IRA beneficiary designation

IRA Beneficiary Designation Controls Distribution at Death

We’ve written about this issue before. Generally, your IRA beneficiary designation will control who receives your account. Your will (or trust) provisions will not override the beneficiary designation. Arizona’s community property rules won’t have much effect — in fact, they will normally have no effect. It’s all about your IRA beneficiary designation.

Of course, people often fail to lead their lives according to tidy legal rules. Lawyers are often quick to insist that they have a new take on long-established principles. Sometimes the law moves — but usually very slowly. For the time being, here’s the most important thing about your retirement savings: the IRA beneficiary designation will decide who receives your account.

John Fairbanks and his IRA

In 2001, John Fairbanks married Eva. He was about to receive a distribution from his employer-sponsored retirement account. He had two sons from earlier marriages.

A year later, John took his retirement distribution and rolled it over into a new IRA account. He designated his wife Eva as the primary beneficiary.

By late 2012, John and Eva’s marriage was in some trouble. John contacted the financial institution and asked to change his IRA beneficiary designation. He wanted to name a trust he had established to receive the IRA proceeds on his death. The financial institution told him that they would not make any changes without his wife’s consent. He apparently never followed up.

Shortly after that contact, Eva filed for divorce. Neither John nor Eva did anything after that to get the divorce finalized. When John died two years later, they were still married — and Eva was still named on John’s IRA beneficiary designation form.

The probate proceeding

Eva filed a petition with the Arizona probate court, asking to be appointed as personal representative. John’s two sons objected; they filed his last will and his trust, which made clear that they were to be beneficiaries of John’s estate. The real dispute, though, was over the IRA beneficiary designation.

John’s sons insisted that he had tried to change the beneficiary on his IRA to name his trust, and that his estate planning documents confirmed that intention. The probate court ruled that it did not matter; when John died, his named beneficiary would receive the entire IRA account.

Wait a minute, argued the sons. Because Arizona is a community property state, shouldn’t John have had a community property interest in his own IRA? Shouldn’t at least half of it be subject to his estate planning documents?

No, ruled the probate court. The IRA beneficiary designation was a non-testamentary transfer, and John’s will and trust were irrelevant. An earlier Arizona case talking about the surviving spouse’s community property interest in an IRA account was unhelpful for John’s sons’ argument.

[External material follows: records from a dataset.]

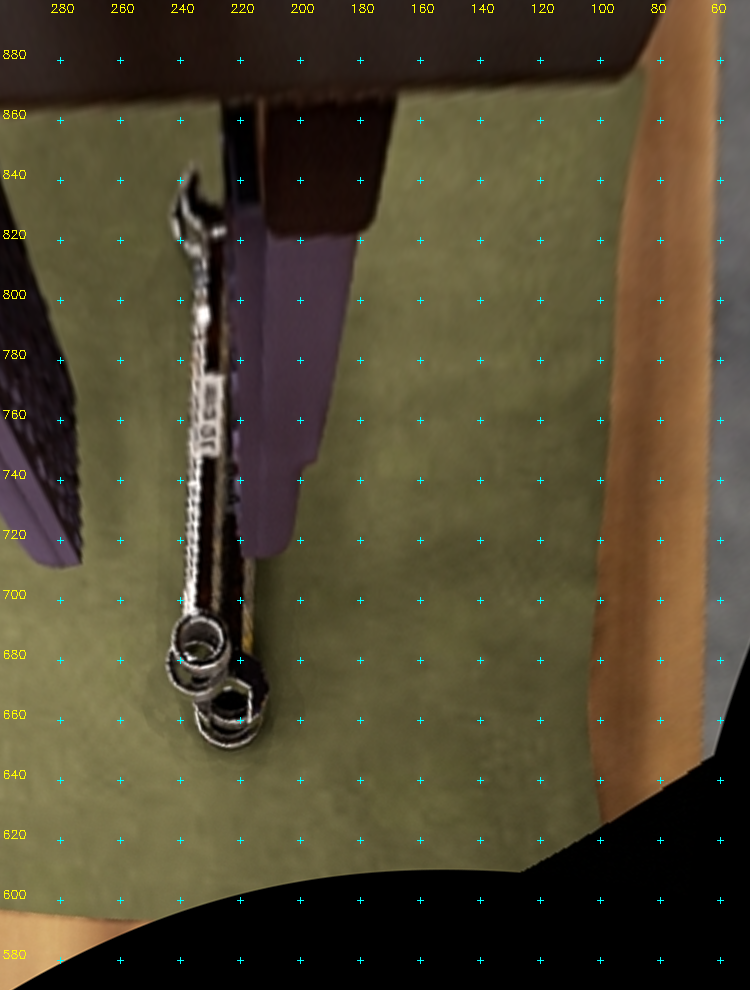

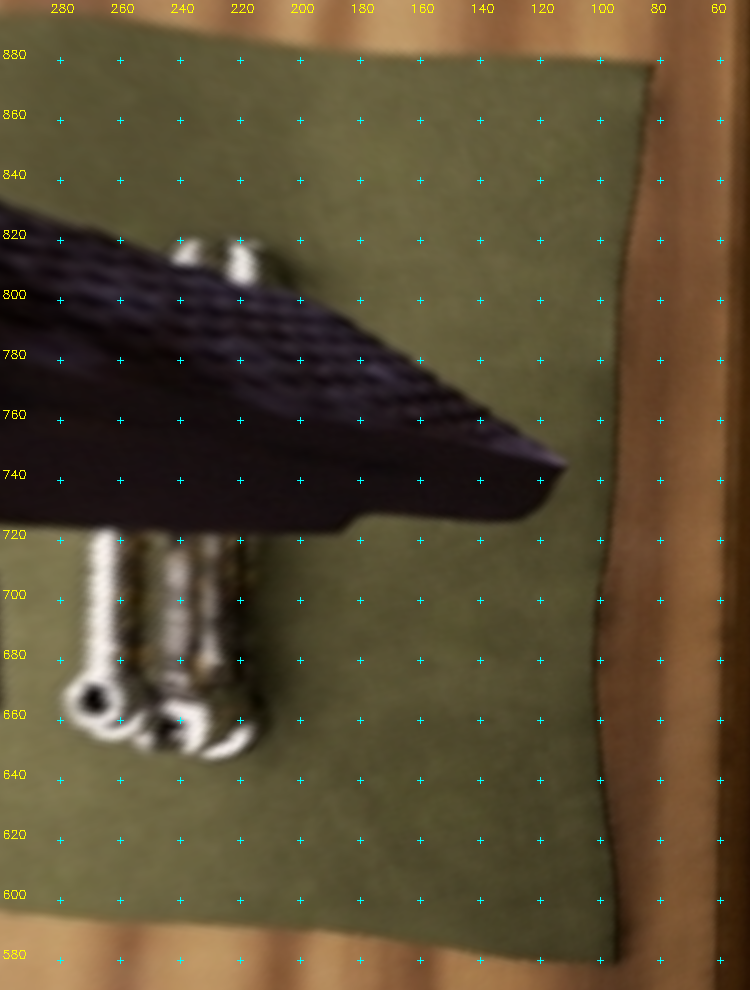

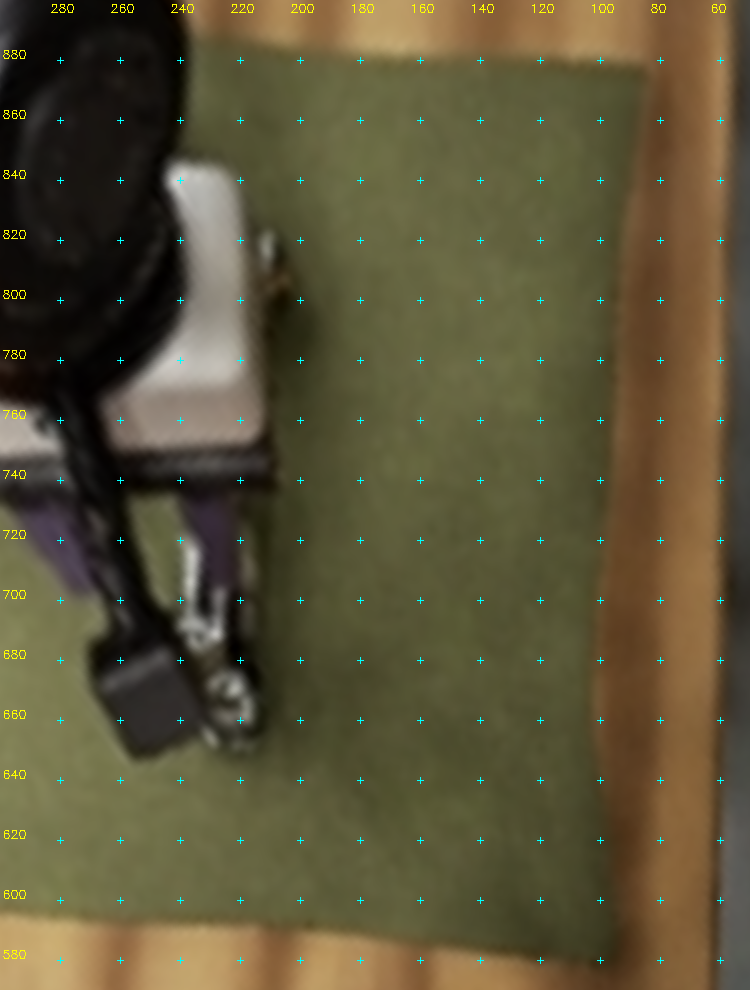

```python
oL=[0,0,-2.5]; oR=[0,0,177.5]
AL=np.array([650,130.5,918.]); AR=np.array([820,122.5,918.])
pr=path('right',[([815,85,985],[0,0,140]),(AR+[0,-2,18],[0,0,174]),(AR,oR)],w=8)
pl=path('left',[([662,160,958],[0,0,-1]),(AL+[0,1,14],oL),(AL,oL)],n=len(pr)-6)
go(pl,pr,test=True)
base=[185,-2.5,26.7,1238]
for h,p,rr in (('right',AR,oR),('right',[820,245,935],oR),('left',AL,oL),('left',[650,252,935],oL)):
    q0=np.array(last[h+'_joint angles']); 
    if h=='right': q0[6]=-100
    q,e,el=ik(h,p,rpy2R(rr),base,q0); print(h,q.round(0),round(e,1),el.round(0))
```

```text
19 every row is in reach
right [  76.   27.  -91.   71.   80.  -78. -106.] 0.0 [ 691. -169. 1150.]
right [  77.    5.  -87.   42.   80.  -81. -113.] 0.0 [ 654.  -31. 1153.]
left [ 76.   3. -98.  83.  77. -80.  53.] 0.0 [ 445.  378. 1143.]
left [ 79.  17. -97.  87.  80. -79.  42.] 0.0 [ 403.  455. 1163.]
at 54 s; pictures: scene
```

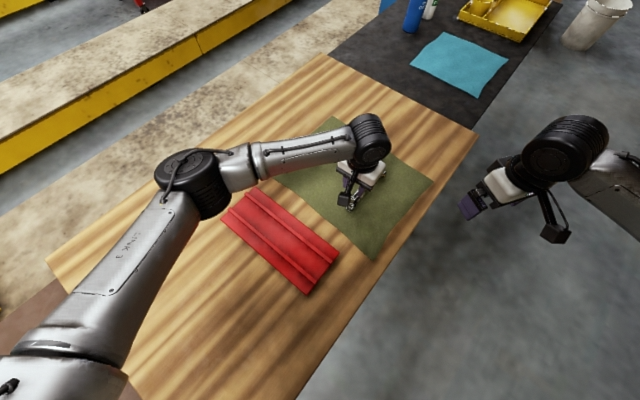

The Court of Appeals agrees

John’s sons appealed the probate court ruling. Last month, in an unpublished decision, the Arizona Court of Appeals agreed with the probate judge.

IRA beneficiary designations generally control distribution of an IRA, said the appellate court. There are some limited exceptions (like a completed divorce), and the surviving spouse might have a community property interest in the IRA. But that doesn’t mean that the beneficiary designation can be overruled. After his death, John did not retain a community property interest in his own IRA. The IRA beneficiary designation, once again, rules. Matter of Estate of Fairbanks, February 19, 2019.

What could John have done differently?

Let’s imagine that someone in John’s position really, really wants to change the beneficiary from his spouse to his trust (or his children, or anyone else). Could he have accomplished that goal?

We might start with the IRA custodian. Why did they refuse to change the beneficiary designation unless John’s wife consented?

Because they worried that she might have a community property interest in the account. If they allowed John to make the change, they might be setting themselves up for a legal fight later, when she claimed that the account should have gone to her. That earlier Arizona case might have protected the custodian, but they are more interested in avoiding litigation than in winning it.

Could John have moved his IRA to another custodian who would let him make the change? Perhaps. But he apparently just let the matter drop. If changing the IRA beneficiary designation was important to him, he should have consulted a lawyer familiar with divorce proceedings and worked through his options.

Another choice would have been to get an agreement from Eva, his wife. Might she have agreed to a beneficiary change? Perhaps — especially if was something else equally important to her.

Finally, John might have completed the divorce itself. The divorce decree should resolve ownership of the IRA — and the beneficiary designation.

But wouldn’t Eva have been entitled to half of John’s IRA? Not necessarily. Just because Arizona is a community property state, it does not follow that all assets are jointly owned. From the Court of Appeals’ recitation of facts, it sounds like John’s IRA was probably his separate property, earned before the marriage.

The moral, as we’ve said before: beneficiary designations rule. Except, of course, when they don’t.